Why does America suck at nation buillding?
Why do we suck at nation-building? A lot of reasons. Here are just a few: (1) We are ignorant. We do not know enough about the cultural, political and social contexts of foreign environments to fully appreciate how our interventions will affect those environments. Thus our aid and development spending (and military operations, to be fair), meant to ameliorate drivers of conflict, often exacerbate them. (2) We do not provide enough oversight and accountability for the projects we initiate. This is boring but important. We have spent ungodly sums of money in both Iraq and Afghanistan and have not provided enough contracting officers to effectively oversee the money we have spent. How do we just give tens of millions of dollars to agencies and departments in the governments of Iraq and Afghanistan without any oversight? Lack of contracting officers. How are contracts in Afghanistan divided up between shady sub-contractors and sub-sub-contractors, with tax-payer money falling into the hands of the Taliban and warlords?

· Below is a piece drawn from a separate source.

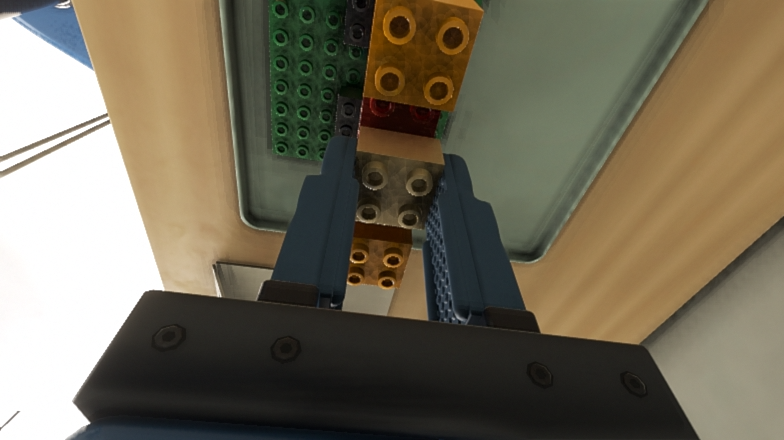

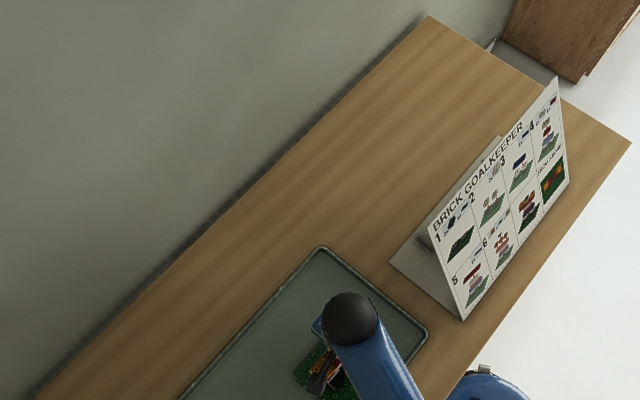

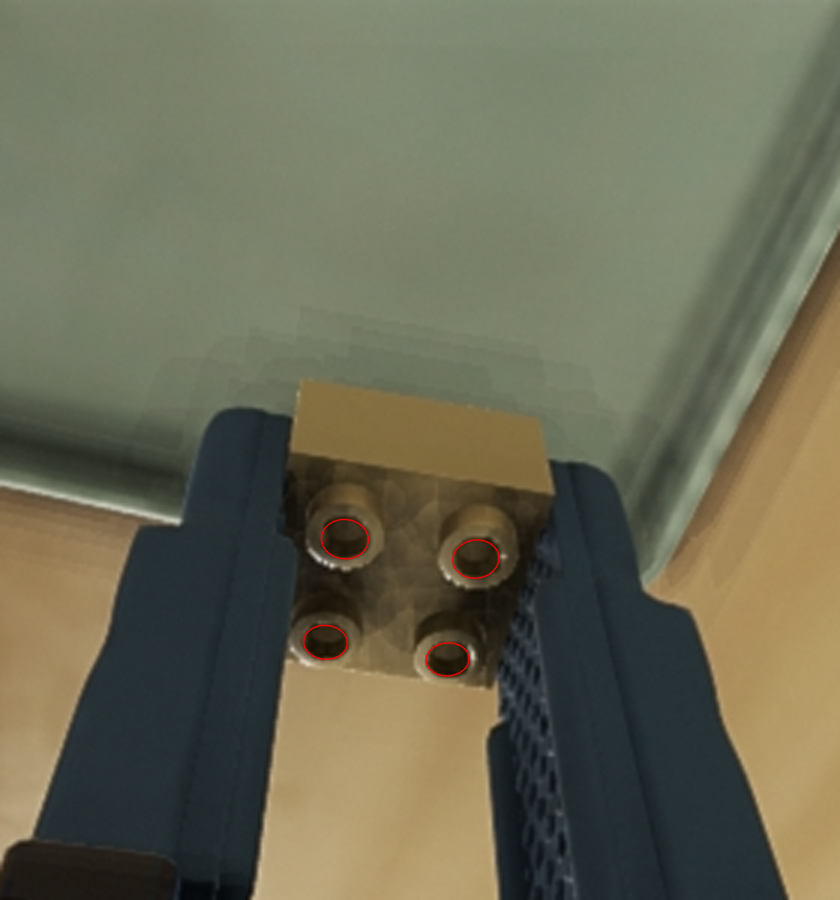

Lack of contracting officers. (3) We do not have any patience -- and we have limited resources. Nation-building takes time. Where we can nation-build at relatively low-cost over an extended period of time, as in Colombia, we can be successful. But asking Americans to spend massive amounts of money for an extended period of time in Iraq or Afghanistan is a recipe for ... turning your average U.S. tax-payer into an isolationist. - Andrew Exum
I think this is correct, but also incomplete. Another reason the U.S. "sucks" at nation building is the way it fights its wars. Consider the two cases that are unambiguous nation building successes - Germany and Japan. What do they have in common? The U.S. and its allies subjected both countries to an unimaginable (by today's standards) level of death and destruction. It wasn't simply that both Axis powers suffered massive battlefield losses, depriving the country of most of its fighting-aged men (though that obviously helped) - the Allies also succeeded in killing millions of civilians and related infrastructure. Japan had two atomic bombs dropped on it and suffered comparable levels of destruction through fire bombing. Germany, likewise, saw many major cities leveled.
Suffice it to say, it's a lot easier to "build" a nation that has lost most of its young male population, has almost no industrial infrastructure and has suffered significant civilian casualties. The U.S. also had the luxury of fighting and defeating coherent states - not national insurgencies. Thus, hostilities ended when the states surrendered and institution building could proceed apace. In America's contemporary circumstances, we're trying to "nation build" under fire.